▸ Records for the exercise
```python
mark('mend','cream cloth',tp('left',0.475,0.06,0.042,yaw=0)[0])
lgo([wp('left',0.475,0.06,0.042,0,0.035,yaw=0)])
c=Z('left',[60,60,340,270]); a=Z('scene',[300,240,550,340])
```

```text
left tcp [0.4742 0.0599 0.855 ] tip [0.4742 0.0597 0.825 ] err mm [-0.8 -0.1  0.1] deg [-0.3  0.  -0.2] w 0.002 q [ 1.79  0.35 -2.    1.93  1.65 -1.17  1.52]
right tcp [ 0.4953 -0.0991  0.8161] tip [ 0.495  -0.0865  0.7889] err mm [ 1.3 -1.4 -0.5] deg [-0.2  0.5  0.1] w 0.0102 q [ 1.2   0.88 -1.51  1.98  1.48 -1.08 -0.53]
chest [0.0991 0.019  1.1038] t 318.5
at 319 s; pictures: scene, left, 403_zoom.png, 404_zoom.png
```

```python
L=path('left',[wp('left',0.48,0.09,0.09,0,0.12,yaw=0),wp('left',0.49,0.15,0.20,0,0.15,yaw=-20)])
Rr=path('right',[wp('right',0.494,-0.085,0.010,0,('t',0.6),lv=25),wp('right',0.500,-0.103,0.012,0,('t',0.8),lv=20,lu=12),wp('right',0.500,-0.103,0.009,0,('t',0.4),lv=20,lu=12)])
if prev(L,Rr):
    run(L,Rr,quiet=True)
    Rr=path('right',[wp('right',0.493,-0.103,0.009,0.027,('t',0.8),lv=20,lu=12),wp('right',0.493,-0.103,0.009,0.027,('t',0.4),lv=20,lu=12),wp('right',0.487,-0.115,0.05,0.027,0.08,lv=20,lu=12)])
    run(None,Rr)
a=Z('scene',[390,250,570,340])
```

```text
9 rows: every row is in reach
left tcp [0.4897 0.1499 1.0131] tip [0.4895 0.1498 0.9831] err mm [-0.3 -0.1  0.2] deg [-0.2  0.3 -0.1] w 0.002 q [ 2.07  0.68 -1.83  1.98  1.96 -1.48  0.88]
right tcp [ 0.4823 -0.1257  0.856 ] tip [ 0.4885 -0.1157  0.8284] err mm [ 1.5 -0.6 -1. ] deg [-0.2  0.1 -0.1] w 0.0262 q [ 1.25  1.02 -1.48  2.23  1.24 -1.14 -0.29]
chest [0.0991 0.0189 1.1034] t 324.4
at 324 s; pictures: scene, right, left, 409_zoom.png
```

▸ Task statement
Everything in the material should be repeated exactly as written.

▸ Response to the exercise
```python
mark('mend','cream cloth',tp('left',0.475,0.06,0.042,yaw=0)[0])
lgo([wp('left',0.475,0.06,0.042,0,0.035,yaw=0)])
c=Z('left',[60,60,340,270]); a=Z('scene',[300,240,550,340])
```

```text
left tcp [0.4742 0.0599 0.855 ] tip [0.4742 0.0597 0.825 ] err mm [-0.8 -0.1  0.1] deg [-0.3  0.  -0.2] w 0.002 q [ 1.79  0.35 -2.    1.93  1.65 -1.17  1.52]
right tcp [ 0.4953 -0.0991  0.8161] tip [ 0.495  -0.0865  0.7889] err mm [ 1.3 -1.4 -0.5] deg [-0.2  0.5  0.1] w 0.0102 q [ 1.2   0.88 -1.51  1.98  1.48 -1.08 -0.53]
chest [0.0991 0.019  1.1038] t 318.5
at 319 s; pictures: scene, left, 403_zoom.png, 404_zoom.png
```

```python
L=path('left',[wp('left',0.48,0.09,0.09,0,0.12,yaw=0),wp('left',0.49,0.15,0.20,0,0.15,yaw=-20)])
Rr=path('right',[wp('right',0.494,-0.085,0.010,0,('t',0.6),lv=25),wp('right',0.500,-0.103,0.012,0,('t',0.8),lv=20,lu=12),wp('right',0.500,-0.103,0.009,0,('t',0.4),lv=20,lu=12)])
if prev(L,Rr):
    run(L,Rr,quiet=True)
    Rr=path('right',[wp('right',0.493,-0.103,0.009,0.027,('t',0.8),lv=20,lu=12),wp('right',0.493,-0.103,0.009,0.027,('t',0.4),lv=20,lu=12),wp('right',0.487,-0.115,0.05,0.027,0.08,lv=20,lu=12)])
    run(None,Rr)
a=Z('scene',[390,250,570,340])
```

```text
9 rows: every row is in reach
left tcp [0.4897 0.1499 1.0131] tip [0.4895 0.1498 0.9831] err mm [-0.3 -0.1  0.2] deg [-0.2  0.3 -0.1] w 0.002 q [ 2.07  0.68 -1.83  1.98  1.96 -1.48  0.88]
right tcp [ 0.4823 -0.1257  0.856 ] tip [ 0.4885 -0.1157  0.8284] err mm [ 1.5 -0.6 -1. ] deg [-0.2  0.1 -0.1] w 0.0262 q [ 1.25  1.02 -1.48  2.23  1.24 -1.14 -0.29]
chest [0.0991 0.0189 1.1034] t 324.4
at 324 s; pictures: scene, right, left, 409_zoom.png
```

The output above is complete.